Винни, как Невыразимый, не хочет продолжать, не может продолжать и будет продолжать. Беккет сказал немецкой актрисе Марте Фезенфельд, сыгравшей Винни: «Думай о ней как о птице с маслом в перьях». Винни избегает думать о страданиях через слова и игры с предметами в сумке: расческа, помада, зубная щетка, зубная паста, очки, пистолет, говоря: «вещи живут своей жизнью». Начинает говорить, когда звенит звонок; если вы перестанете говорить, снова раздастся звонок. Что возможно для нее уже прошло: «счастливые дни», «мимолетные удовольствия», «счастливые воспоминания», «необыкновенные стихи» и т. д. Он говорит и прерывает речь: «Это прерванное существо». «Ах, старый стиль... милый старый стиль».

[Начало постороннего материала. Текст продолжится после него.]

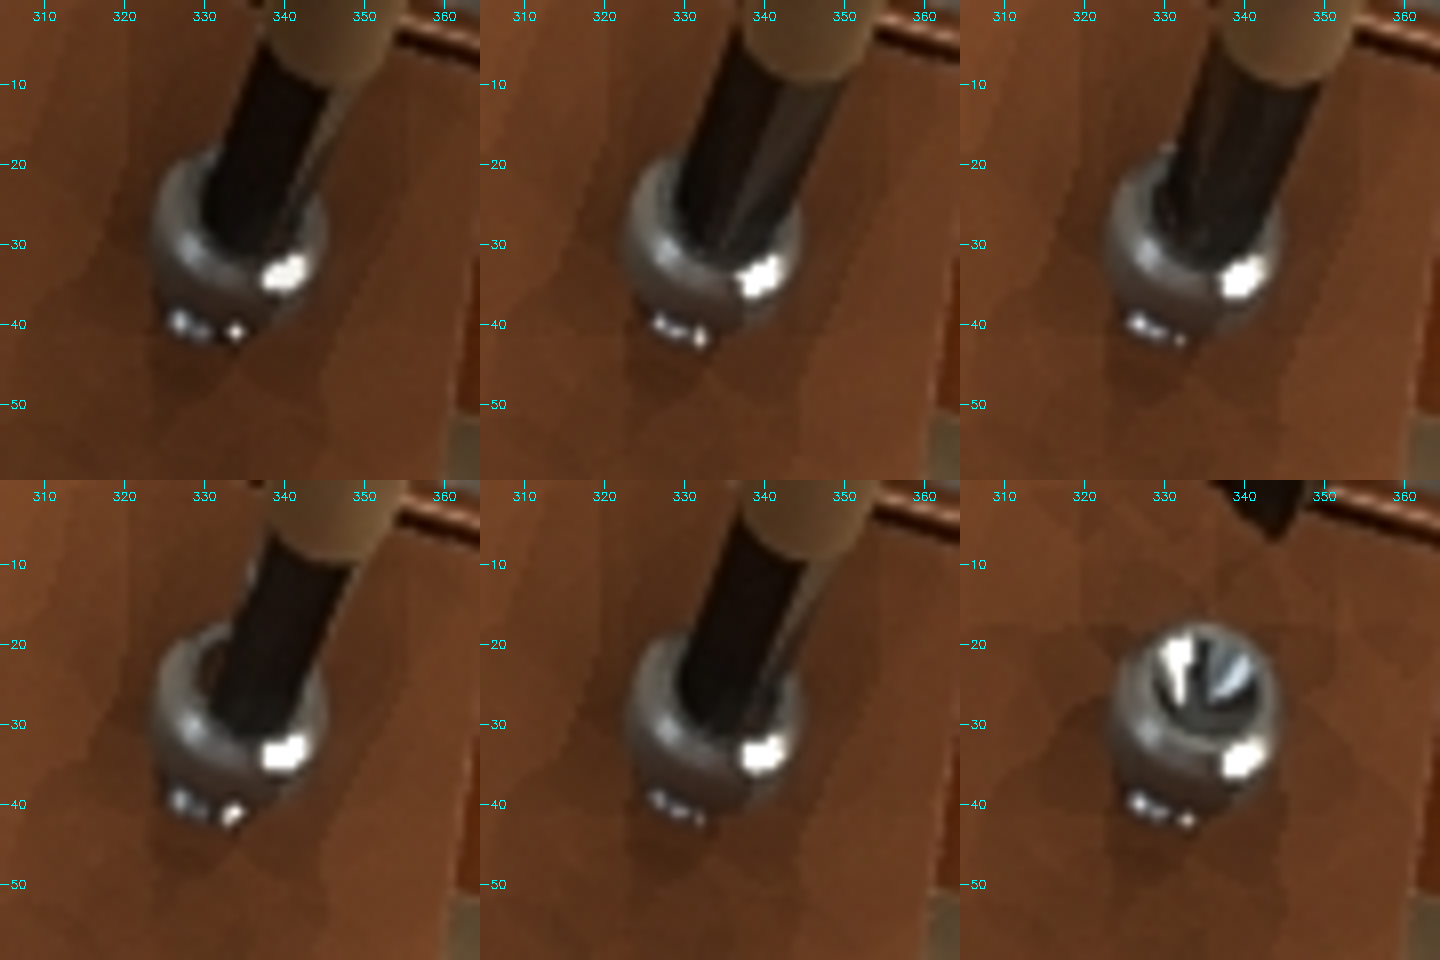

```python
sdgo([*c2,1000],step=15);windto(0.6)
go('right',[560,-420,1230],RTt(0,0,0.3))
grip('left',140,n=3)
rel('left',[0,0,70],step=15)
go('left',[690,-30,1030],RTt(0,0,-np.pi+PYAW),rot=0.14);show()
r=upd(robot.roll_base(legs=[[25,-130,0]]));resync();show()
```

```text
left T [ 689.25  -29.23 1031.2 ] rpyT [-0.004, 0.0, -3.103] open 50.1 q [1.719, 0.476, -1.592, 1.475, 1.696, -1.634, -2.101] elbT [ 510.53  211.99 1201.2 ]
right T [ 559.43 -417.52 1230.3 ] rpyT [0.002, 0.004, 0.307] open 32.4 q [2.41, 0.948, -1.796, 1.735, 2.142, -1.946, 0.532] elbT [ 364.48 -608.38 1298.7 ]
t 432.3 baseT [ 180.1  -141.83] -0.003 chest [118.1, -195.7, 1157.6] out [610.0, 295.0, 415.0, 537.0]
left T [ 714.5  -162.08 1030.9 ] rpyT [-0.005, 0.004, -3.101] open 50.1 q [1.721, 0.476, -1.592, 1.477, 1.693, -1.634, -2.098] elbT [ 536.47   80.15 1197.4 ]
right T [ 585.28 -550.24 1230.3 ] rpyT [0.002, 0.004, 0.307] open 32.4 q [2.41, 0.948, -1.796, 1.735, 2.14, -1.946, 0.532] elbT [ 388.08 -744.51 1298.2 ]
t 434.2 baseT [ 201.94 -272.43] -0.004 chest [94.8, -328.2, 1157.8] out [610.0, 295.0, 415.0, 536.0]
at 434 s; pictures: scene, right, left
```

На репетициях 1979 года Беккет наставлял актрису Билли Уайтлоу в отношении отношений между Винни и ее сумочкой: «Сумочка — это все, что у нее есть — смотрите на нее с любовью (…) С самого начала вы должны знать, как она к вам относится. Когда сумка находится справа вверху, вы заглядываете в нее, видите, что там лежит, а затем достаете ее. Шпионить, брать, вносить. Шпионить, брать, вносить. Вы смотрите более внимательно, когда поднимаете вещи, чем когда опускаете их. Каждая вещь имеет свое место.
Беккет заставил Билли практиковать движения рук Винни в жесте добычи: руки вытягиваются вверх в форме когтя, а затем опускаются внутрь сумки, удаляя предметы.
Винни цитирует Шекспира, Мильтона, Грея, Йейтса и других поэтов, противопоставляя культурную ценность, которую стихи когда-то имели в свое время и в прошлые времена, и их положение, где они — обломки, как и все остальное, о чем он говорит: время и все другие вещи, которые вы называете «старым стилем», исчезли. Настойчивость Винни в том, чтобы все оставалось, звучит отчаянно. Потому что есть только останки, то есть могила брака, культуры, времени и истории. И так давайте, мы не можем продолжать, но мы должны продолжать nec spe nec metu.
*Джон Адольфо Хансен старший профессор бразильской литературы в USP на пенсии. Автор, среди прочих книг, Острота шестнадцатого века - Собрание сочинений, том 1. (Эдусп).
Первоначально опубликовано на порог журнал в. 8, нетo, 15, 2021.